In this picture, perception is not passive reception. It is active inference: the brain is always guessing what is out there and checking those guesses against incoming data.

Student: And conscious experience appears when… what exactly happens?

Teacher: One intuitive proposal is that a state becomes conscious when prediction errors at relatively high levels of the hierarchy cannot be quickly suppressed — the model has to reorganize itself significantly. During that reorganization, the content becomes globally available and experienced.

Notice the thread back to Anokhin: his «acceptor of the result of action» is exactly a predecessor of the generative model. The mismatch he described is what we now call prediction error. The terminology changed; the insight stayed.

Correction of behavior is model updating. The Free Energy framework generalizes this logic to perception, action, and learning in a unified way.

In the ontology of this book, FEP is one of the main tools for describing how a predictive mind stays coherent in a noisy world — or fails to.

Dialogue 9. Integrated Information and Computational Mass

Student: Where does Integrated Information Theory fit into this? You said we would not treat it as a rival dogma.

Teacher: IIT comes at the problem from the opposite direction — which is exactly what makes it a useful companion to FEP, not a rival. Instead of starting with neurons and computation, it starts with the structure of experience itself and asks: what must any system have if it is going to have experience at all?

Giulio Tononi proposed a set of axioms: experience exists, it is structured, specific, integrated, and exclusive. From these, he constructed a formal quantity, Φ (phi), which measures how much information a system carries as a whole, over and above the sum of its parts. A system with high Φ is said to have a rich, integrated state.

In this book, we do not take the slogan «consciousness is Φ» literally — it is a tempting slogan but an overcommitment. Instead, we treat Φ as a candidate for a computational mass index: a way to ask how much structured, integrated «stuff» a system can carry in principle.

Student: And how does that relate to FEP?

Teacher: FEP tells us how systems maintain themselves over time by updating models and reducing surprise. IIT tells us something about how densely structured their internal states can be. They point to different, but potentially complementary aspects of conscious systems.

You could say, playfully, that FEP describes how a system moves through its state space, while IIT hints at how «heavy» or «thick» any given state is — how much is packed inside the moment. One tracks the journey; the other tracks the density of the traveller.

The deeper theory — if it ever arrives — might unify these. For now, we use both as tools. Neither breaks if you drop the other.

Dialogue 10. A Brief Truce

Student: So, we have gamma synchrony, thalamocortical loops, functional systems, significance detectors, predictive coding, and integrated information. That is a lot of moving parts.

Teacher: It is — and if your head is slightly overloaded right now, that is a sign the material has actually been landing. But notice a pattern before we move on.

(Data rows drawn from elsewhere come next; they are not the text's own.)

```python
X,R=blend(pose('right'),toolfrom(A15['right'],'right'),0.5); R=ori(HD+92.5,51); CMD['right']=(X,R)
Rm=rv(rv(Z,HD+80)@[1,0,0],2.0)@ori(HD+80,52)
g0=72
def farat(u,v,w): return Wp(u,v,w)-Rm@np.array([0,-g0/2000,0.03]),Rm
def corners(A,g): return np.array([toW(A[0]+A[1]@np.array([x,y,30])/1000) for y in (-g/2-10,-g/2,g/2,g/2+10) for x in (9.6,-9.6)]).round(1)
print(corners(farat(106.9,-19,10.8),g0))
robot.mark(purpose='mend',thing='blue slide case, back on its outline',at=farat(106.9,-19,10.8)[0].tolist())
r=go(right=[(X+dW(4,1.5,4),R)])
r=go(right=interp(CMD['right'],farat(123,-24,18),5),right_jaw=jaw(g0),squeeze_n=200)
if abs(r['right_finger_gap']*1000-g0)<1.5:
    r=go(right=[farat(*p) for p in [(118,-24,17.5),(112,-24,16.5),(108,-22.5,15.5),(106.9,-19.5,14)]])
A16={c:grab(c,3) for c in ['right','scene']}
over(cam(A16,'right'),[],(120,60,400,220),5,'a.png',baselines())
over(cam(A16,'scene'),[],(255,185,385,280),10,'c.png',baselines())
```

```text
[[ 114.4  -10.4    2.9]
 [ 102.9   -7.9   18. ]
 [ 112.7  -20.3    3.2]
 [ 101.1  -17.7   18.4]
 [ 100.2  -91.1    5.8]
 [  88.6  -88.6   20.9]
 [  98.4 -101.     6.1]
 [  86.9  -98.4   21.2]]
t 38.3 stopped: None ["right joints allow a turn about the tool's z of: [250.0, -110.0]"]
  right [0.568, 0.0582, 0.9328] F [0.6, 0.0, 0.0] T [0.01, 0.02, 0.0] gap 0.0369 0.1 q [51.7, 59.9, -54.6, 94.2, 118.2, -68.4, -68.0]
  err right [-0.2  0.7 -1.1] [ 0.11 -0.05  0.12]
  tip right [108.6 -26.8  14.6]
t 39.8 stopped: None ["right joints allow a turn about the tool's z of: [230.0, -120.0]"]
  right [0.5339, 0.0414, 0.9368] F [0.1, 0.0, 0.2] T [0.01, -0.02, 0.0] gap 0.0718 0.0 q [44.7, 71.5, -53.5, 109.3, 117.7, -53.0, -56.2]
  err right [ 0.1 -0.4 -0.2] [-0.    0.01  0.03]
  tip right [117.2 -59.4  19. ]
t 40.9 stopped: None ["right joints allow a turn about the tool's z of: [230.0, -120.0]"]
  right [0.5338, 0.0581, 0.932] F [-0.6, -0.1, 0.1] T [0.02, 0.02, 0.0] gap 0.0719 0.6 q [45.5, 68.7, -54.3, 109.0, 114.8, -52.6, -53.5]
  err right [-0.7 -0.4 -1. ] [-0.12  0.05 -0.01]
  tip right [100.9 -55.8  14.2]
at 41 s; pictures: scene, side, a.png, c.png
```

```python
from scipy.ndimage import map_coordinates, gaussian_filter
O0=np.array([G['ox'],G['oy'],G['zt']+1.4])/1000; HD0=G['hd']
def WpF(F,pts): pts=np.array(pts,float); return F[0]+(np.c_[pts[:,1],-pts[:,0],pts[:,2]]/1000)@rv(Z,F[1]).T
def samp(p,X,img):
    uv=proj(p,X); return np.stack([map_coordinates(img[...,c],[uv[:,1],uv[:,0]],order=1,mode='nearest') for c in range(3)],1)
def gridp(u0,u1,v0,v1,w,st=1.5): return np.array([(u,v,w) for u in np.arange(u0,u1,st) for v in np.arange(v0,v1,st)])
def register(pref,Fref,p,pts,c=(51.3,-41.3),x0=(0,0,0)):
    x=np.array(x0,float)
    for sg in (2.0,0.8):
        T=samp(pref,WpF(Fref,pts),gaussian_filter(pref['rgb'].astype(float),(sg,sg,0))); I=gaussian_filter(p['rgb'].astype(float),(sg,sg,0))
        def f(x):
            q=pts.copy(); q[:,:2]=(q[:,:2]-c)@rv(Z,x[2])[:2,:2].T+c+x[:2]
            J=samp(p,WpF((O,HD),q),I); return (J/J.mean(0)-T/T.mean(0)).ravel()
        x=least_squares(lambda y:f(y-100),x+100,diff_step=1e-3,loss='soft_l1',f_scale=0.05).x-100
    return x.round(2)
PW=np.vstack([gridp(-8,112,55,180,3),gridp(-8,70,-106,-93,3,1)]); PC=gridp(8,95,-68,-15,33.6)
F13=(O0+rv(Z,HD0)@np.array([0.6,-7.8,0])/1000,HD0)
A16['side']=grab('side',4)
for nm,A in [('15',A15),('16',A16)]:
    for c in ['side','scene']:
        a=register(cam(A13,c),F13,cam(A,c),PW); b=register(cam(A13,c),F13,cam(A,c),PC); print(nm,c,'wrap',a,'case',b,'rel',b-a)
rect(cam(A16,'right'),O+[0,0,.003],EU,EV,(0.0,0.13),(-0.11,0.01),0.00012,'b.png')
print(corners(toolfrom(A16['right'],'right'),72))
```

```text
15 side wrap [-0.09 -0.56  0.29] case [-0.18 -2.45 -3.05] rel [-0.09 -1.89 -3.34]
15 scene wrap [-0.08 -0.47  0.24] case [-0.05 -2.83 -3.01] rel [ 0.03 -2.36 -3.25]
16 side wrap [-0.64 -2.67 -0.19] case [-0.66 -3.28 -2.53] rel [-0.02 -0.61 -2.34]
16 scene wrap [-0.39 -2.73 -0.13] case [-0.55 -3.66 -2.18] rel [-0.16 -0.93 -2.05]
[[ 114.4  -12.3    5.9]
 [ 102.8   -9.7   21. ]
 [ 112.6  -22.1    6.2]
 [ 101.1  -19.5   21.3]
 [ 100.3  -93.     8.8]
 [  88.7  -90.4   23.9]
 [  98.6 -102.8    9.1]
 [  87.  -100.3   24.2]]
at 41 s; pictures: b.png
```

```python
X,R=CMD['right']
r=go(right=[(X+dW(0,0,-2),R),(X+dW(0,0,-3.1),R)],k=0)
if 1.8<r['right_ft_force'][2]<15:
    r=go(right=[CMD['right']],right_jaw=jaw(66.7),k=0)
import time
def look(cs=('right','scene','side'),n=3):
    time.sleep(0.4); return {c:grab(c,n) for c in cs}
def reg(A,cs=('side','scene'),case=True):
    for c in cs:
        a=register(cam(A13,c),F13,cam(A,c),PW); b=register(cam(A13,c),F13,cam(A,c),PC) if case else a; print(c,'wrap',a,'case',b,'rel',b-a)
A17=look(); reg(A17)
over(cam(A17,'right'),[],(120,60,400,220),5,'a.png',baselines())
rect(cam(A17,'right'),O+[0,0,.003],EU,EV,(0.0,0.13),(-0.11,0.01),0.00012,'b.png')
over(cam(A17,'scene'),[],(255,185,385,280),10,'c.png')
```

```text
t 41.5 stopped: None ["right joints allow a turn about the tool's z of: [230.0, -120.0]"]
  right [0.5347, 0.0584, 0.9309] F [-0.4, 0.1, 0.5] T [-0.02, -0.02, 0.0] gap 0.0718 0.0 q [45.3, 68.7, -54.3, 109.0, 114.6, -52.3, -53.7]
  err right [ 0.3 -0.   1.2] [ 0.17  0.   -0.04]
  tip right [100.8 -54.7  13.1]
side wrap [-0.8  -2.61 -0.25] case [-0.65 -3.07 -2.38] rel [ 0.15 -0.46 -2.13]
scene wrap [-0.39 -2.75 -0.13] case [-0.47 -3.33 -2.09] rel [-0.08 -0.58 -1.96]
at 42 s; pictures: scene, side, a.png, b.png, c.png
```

— Neural correlates (NCC) tell us where and when conscious contents appear in the brain.

— Functional systems and predictive coding tell us how the brain anticipates and corrects its own states.

— Significance detectors and global workspaces tell us which contents make it into the spotlight.

— IIT and related measures hint at how structured and unified those states can be.

We do not need to collapse this into one slogan — and we should probably be suspicious of anyone who tries. For our purposes, it is enough to treat these as parts of a single conceptual toolbox, each with its own job.

In the next chapter, we will leave the brain for a moment and look at consciousness from another angle: as activity — as something that is produced in doing, in social interaction, and in meaning. This is where the Soviet tradition and modern enactive approaches have a lot to say.